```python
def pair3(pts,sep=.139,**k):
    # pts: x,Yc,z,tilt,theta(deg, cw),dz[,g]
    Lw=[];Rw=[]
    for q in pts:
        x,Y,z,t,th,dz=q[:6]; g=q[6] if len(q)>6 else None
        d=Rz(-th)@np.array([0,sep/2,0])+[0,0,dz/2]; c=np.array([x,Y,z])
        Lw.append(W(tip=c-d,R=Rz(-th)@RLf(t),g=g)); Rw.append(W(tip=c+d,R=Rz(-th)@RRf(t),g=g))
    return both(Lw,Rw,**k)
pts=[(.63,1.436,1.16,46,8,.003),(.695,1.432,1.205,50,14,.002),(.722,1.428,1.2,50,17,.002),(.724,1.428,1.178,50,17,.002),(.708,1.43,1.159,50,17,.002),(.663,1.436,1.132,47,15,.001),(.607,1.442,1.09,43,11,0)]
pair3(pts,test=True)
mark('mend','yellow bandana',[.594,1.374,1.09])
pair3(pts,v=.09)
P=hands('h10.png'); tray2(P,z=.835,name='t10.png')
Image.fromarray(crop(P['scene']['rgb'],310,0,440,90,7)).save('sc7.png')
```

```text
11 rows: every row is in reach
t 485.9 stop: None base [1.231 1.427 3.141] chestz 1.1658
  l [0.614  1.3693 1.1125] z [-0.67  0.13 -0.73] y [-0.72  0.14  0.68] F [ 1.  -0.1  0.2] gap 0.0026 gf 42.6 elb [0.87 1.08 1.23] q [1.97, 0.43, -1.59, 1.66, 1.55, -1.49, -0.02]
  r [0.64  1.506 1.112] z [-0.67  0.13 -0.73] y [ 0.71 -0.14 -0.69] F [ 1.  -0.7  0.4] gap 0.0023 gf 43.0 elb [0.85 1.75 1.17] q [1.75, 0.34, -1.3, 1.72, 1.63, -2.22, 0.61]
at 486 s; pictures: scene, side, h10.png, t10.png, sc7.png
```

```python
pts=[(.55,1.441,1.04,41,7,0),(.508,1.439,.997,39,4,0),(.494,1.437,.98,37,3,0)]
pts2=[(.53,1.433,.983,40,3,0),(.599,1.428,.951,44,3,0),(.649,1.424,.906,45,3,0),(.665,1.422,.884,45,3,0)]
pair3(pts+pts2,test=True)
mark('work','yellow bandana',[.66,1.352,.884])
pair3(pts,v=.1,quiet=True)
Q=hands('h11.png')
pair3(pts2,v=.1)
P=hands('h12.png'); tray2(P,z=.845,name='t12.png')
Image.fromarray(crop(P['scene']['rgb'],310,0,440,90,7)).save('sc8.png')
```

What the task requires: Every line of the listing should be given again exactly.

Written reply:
```python
def pair3(pts,sep=.139,**k):
    # pts: x,Yc,z,tilt,theta(deg, cw),dz[,g]
    Lw=[];Rw=[]
    for q in pts:
        x,Y,z,t,th,dz=q[:6]; g=q[6] if len(q)>6 else None
        d=Rz(-th)@np.array([0,sep/2,0])+[0,0,dz/2]; c=np.array([x,Y,z])
        Lw.append(W(tip=c-d,R=Rz(-th)@RLf(t),g=g)); Rw.append(W(tip=c+d,R=Rz(-th)@RRf(t),g=g))
    return both(Lw,Rw,**k)
pts=[(.63,1.436,1.16,46,8,.003),(.695,1.432,1.205,50,14,.002),(.722,1.428,1.2,50,17,.002),(.724,1.428,1.178,50,17,.002),(.708,1.43,1.159,50,17,.002),(.663,1.436,1.132,47,15,.001),(.607,1.442,1.09,43,11,0)]
pair3(pts,test=True)
mark('mend','yellow bandana',[.594,1.374,1.09])
pair3(pts,v=.09)
P=hands('h10.png'); tray2(P,z=.835,name='t10.png')
Image.fromarray(crop(P['scene']['rgb'],310,0,440,90,7)).save('sc7.png')
```

```text
11 rows: every row is in reach
t 485.9 stop: None base [1.231 1.427 3.141] chestz 1.1658
  l [0.614  1.3693 1.1125] z [-0.67  0.13 -0.73] y [-0.72  0.14  0.68] F [ 1.  -0.1  0.2] gap 0.0026 gf 42.6 elb [0.87 1.08 1.23] q [1.97, 0.43, -1.59, 1.66, 1.55, -1.49, -0.02]
  r [0.64  1.506 1.112] z [-0.67  0.13 -0.73] y [ 0.71 -0.14 -0.69] F [ 1.  -0.7  0.4] gap 0.0023 gf 43.0 elb [0.85 1.75 1.17] q [1.75, 0.34, -1.3, 1.72, 1.63, -2.22, 0.61]
at 486 s; pictures: scene, side, h10.png, t10.png, sc7.png
```

```python
pts=[(.55,1.441,1.04,41,7,0),(.508,1.439,.997,39,4,0),(.494,1.437,.98,37,3,0)]
pts2=[(.53,1.433,.983,40,3,0),(.599,1.428,.951,44,3,0),(.649,1.424,.906,45,3,0),(.665,1.422,.884,45,3,0)]
pair3(pts+pts2,test=True)
mark('work','yellow bandana',[.66,1.352,.884])
pair3(pts,v=.1,quiet=True)
Q=hands('h11.png')
pair3(pts2,v=.1)
P=hands('h12.png'); tray2(P,z=.845,name='t12.png')
Image.fromarray(crop(P['scene']['rgb'],310,0,440,90,7)).save('sc8.png')
```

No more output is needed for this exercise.